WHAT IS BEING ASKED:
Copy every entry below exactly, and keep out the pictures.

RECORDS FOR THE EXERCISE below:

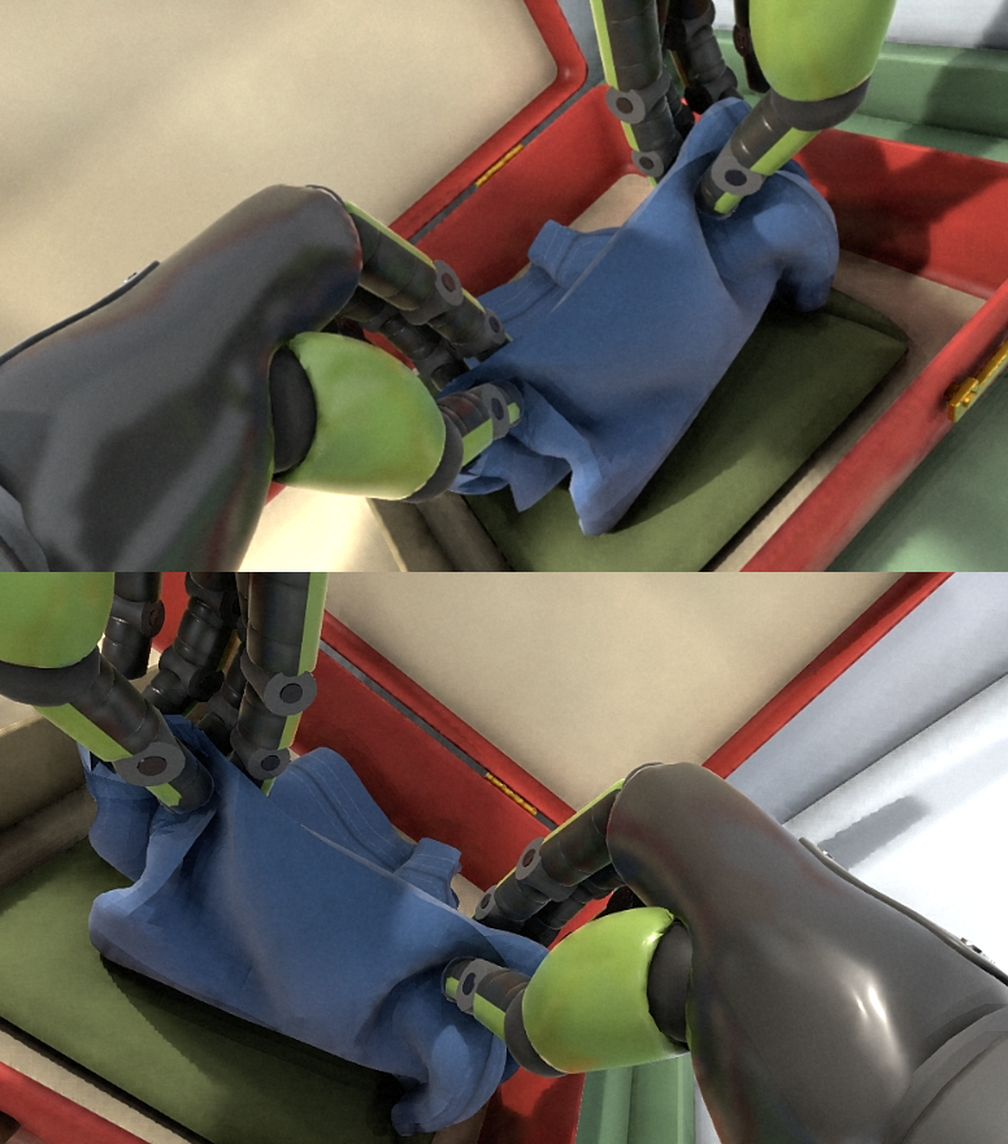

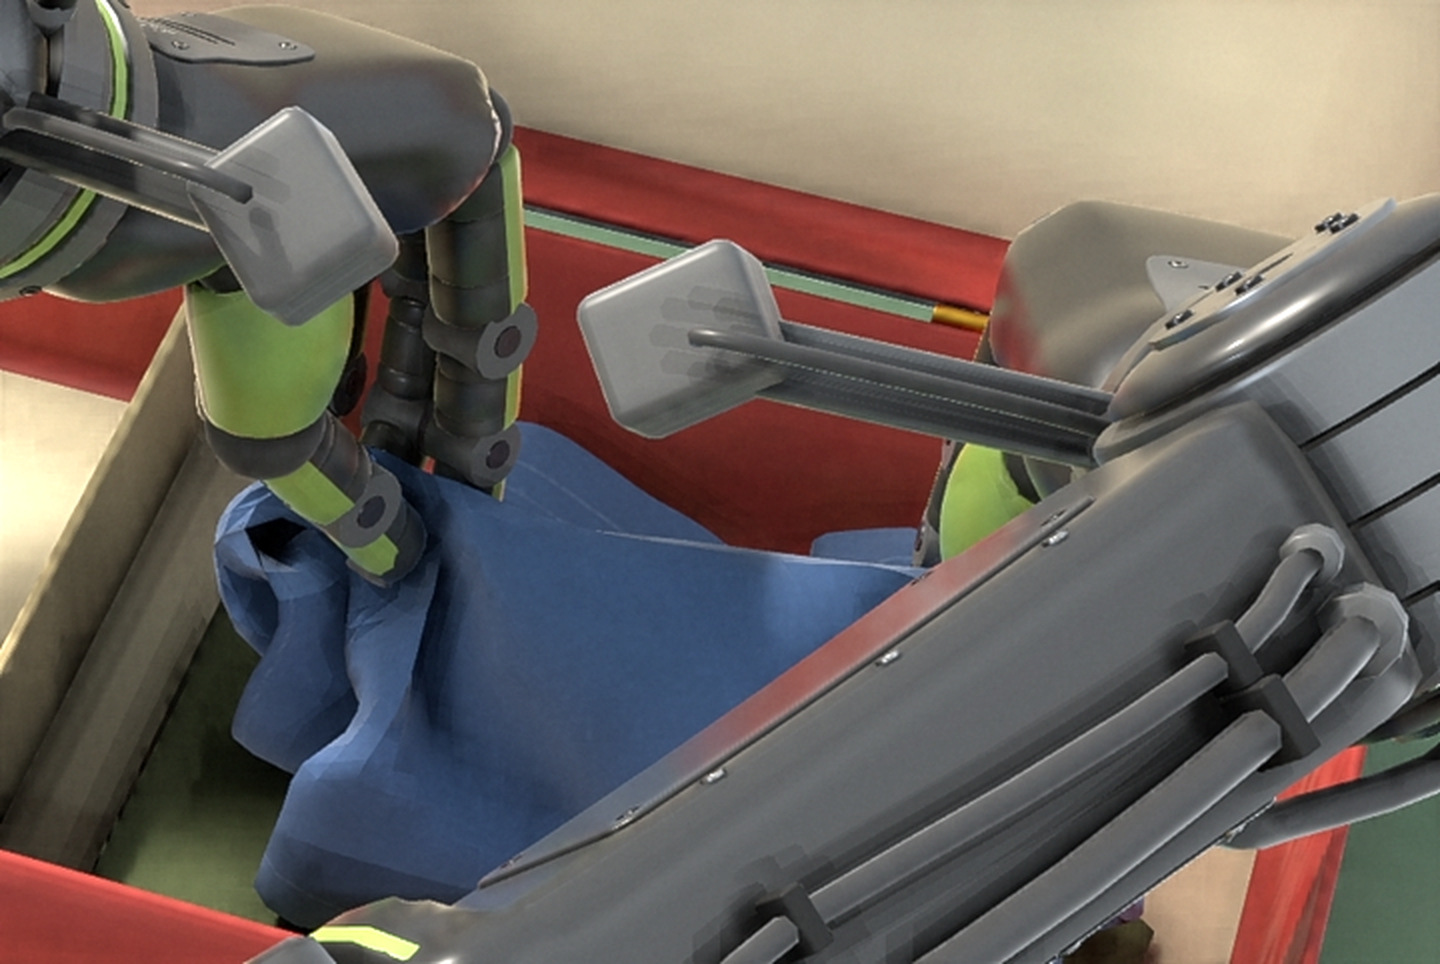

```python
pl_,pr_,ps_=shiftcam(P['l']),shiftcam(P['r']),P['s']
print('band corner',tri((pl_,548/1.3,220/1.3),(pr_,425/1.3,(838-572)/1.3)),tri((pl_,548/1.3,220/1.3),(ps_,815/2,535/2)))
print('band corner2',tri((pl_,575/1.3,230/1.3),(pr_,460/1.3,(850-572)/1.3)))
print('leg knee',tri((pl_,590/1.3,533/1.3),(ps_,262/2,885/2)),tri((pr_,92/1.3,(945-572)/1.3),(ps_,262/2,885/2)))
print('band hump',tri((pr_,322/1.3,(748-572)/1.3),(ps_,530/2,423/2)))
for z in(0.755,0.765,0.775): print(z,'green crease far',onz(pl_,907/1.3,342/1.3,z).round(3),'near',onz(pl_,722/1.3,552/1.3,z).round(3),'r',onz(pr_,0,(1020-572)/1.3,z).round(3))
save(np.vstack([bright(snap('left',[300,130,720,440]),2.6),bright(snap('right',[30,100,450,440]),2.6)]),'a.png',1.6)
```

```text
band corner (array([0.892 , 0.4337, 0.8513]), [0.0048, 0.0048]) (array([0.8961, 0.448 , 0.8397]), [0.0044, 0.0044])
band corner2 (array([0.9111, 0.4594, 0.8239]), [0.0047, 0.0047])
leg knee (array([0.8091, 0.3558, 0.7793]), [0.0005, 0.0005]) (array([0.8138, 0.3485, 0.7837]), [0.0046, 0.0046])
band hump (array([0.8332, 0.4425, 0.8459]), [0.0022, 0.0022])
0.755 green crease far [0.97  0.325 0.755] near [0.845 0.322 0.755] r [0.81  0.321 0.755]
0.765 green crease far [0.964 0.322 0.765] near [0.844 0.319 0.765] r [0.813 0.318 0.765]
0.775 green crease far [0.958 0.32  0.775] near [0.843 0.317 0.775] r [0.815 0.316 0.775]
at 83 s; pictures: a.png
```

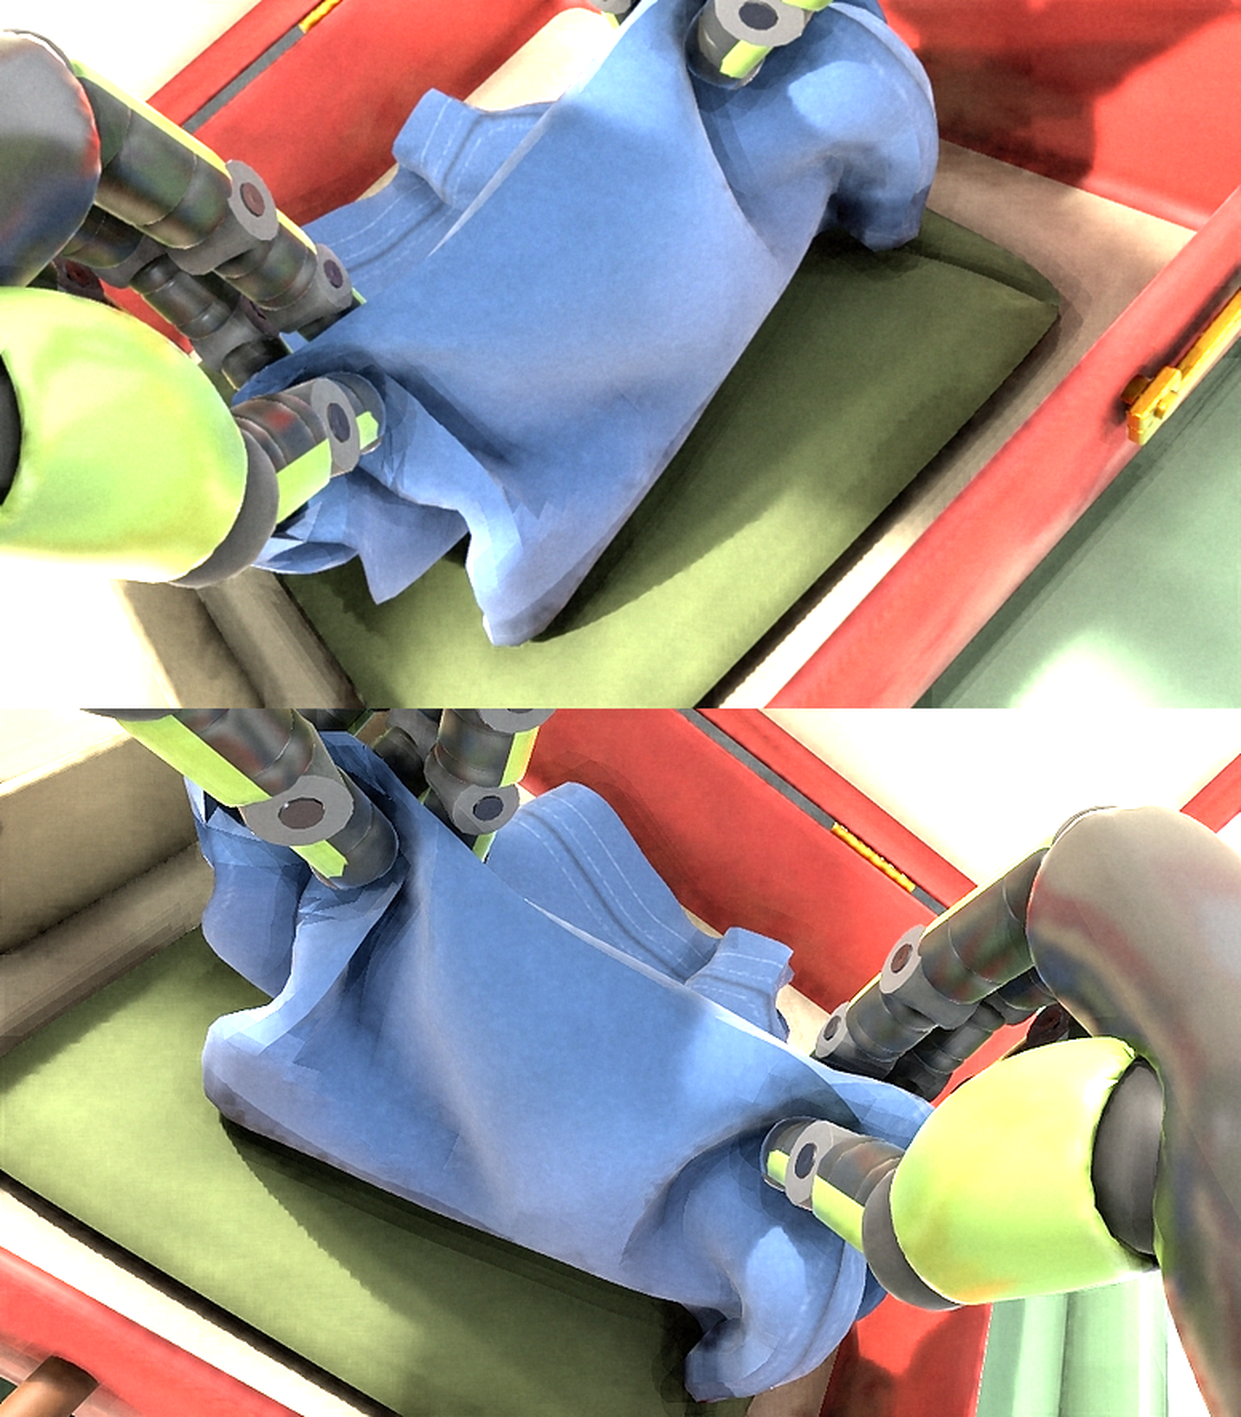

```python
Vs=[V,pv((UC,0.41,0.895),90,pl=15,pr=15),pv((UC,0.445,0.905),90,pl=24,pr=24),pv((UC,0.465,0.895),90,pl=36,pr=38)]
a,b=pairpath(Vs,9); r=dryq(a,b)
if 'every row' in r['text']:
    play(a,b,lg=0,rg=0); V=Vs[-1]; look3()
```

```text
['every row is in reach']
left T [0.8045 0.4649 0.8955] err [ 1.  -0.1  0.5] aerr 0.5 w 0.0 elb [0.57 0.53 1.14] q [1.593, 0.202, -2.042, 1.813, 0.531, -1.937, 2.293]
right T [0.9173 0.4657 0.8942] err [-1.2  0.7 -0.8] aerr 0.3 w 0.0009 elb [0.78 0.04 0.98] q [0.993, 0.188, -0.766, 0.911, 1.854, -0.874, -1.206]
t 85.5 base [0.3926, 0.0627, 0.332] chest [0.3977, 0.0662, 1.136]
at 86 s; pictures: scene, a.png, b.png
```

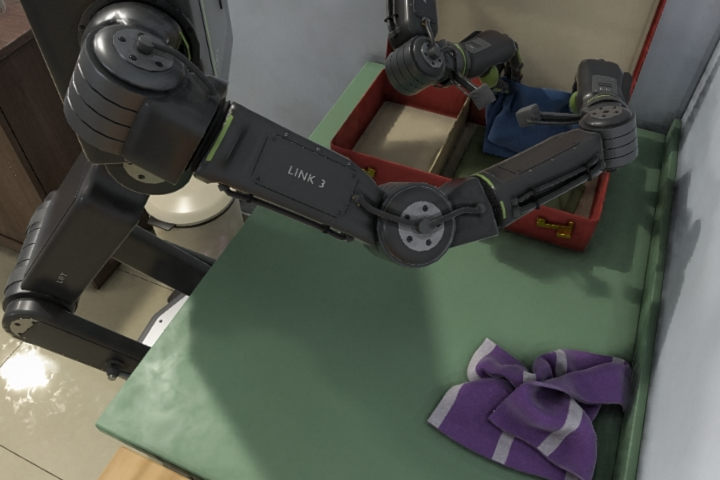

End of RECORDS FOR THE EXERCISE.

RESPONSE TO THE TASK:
```python
pl_,pr_,ps_=shiftcam(P['l']),shiftcam(P['r']),P['s']
print('band corner',tri((pl_,548/1.3,220/1.3),(pr_,425/1.3,(838-572)/1.3)),tri((pl_,548/1.3,220/1.3),(ps_,815/2,535/2)))
print('band corner2',tri((pl_,575/1.3,230/1.3),(pr_,460/1.3,(850-572)/1.3)))
print('leg knee',tri((pl_,590/1.3,533/1.3),(ps_,262/2,885/2)),tri((pr_,92/1.3,(945-572)/1.3),(ps_,262/2,885/2)))
print('band hump',tri((pr_,322/1.3,(748-572)/1.3),(ps_,530/2,423/2)))
for z in(0.755,0.765,0.775): print(z,'green crease far',onz(pl_,907/1.3,342/1.3,z).round(3),'near',onz(pl_,722/1.3,552/1.3,z).round(3),'r',onz(pr_,0,(1020-572)/1.3,z).round(3))
save(np.vstack([bright(snap('left',[300,130,720,440]),2.6),bright(snap('right',[30,100,450,440]),2.6)]),'a.png',1.6)
```

```text
band corner (array([0.892 , 0.4337, 0.8513]), [0.0048, 0.0048]) (array([0.8961, 0.448 , 0.8397]), [0.0044, 0.0044])
band corner2 (array([0.9111, 0.4594, 0.8239]), [0.0047, 0.0047])
leg knee (array([0.8091, 0.3558, 0.7793]), [0.0005, 0.0005]) (array([0.8138, 0.3485, 0.7837]), [0.0046, 0.0046])
band hump (array([0.8332, 0.4425, 0.8459]), [0.0022, 0.0022])
0.755 green crease far [0.97  0.325 0.755] near [0.845 0.322 0.755] r [0.81  0.321 0.755]
0.765 green crease far [0.964 0.322 0.765] near [0.844 0.319 0.765] r [0.813 0.318 0.765]
0.775 green crease far [0.958 0.32  0.775] near [0.843 0.317 0.775] r [0.815 0.316 0.775]
at 83 s; pictures: a.png
```


```python
Vs=[V,pv((UC,0.41,0.895),90,pl=15,pr=15),pv((UC,0.445,0.905),90,pl=24,pr=24),pv((UC,0.465,0.895),90,pl=36,pr=38)]
a,b=pairpath(Vs,9); r=dryq(a,b)
if 'every row' in r['text']:
    play(a,b,lg=0,rg=0); V=Vs[-1]; look3()
```

```text
['every row is in reach']
left T [0.8045 0.4649 0.8955] err [ 1.  -0.1  0.5] aerr 0.5 w 0.0 elb [0.57 0.53 1.14] q [1.593, 0.202, -2.042, 1.813, 0.531, -1.937, 2.293]
right T [0.9173 0.4657 0.8942] err [-1.2  0.7 -0.8] aerr 0.3 w 0.0009 elb [0.78 0.04 0.98] q [0.993, 0.188, -0.766, 0.911, 1.854, -0.874, -1.206]
t 85.5 base [0.3926, 0.0627, 0.332] chest [0.3977, 0.0662, 1.136]
at 86 s; pictures: scene, a.png, b.png
```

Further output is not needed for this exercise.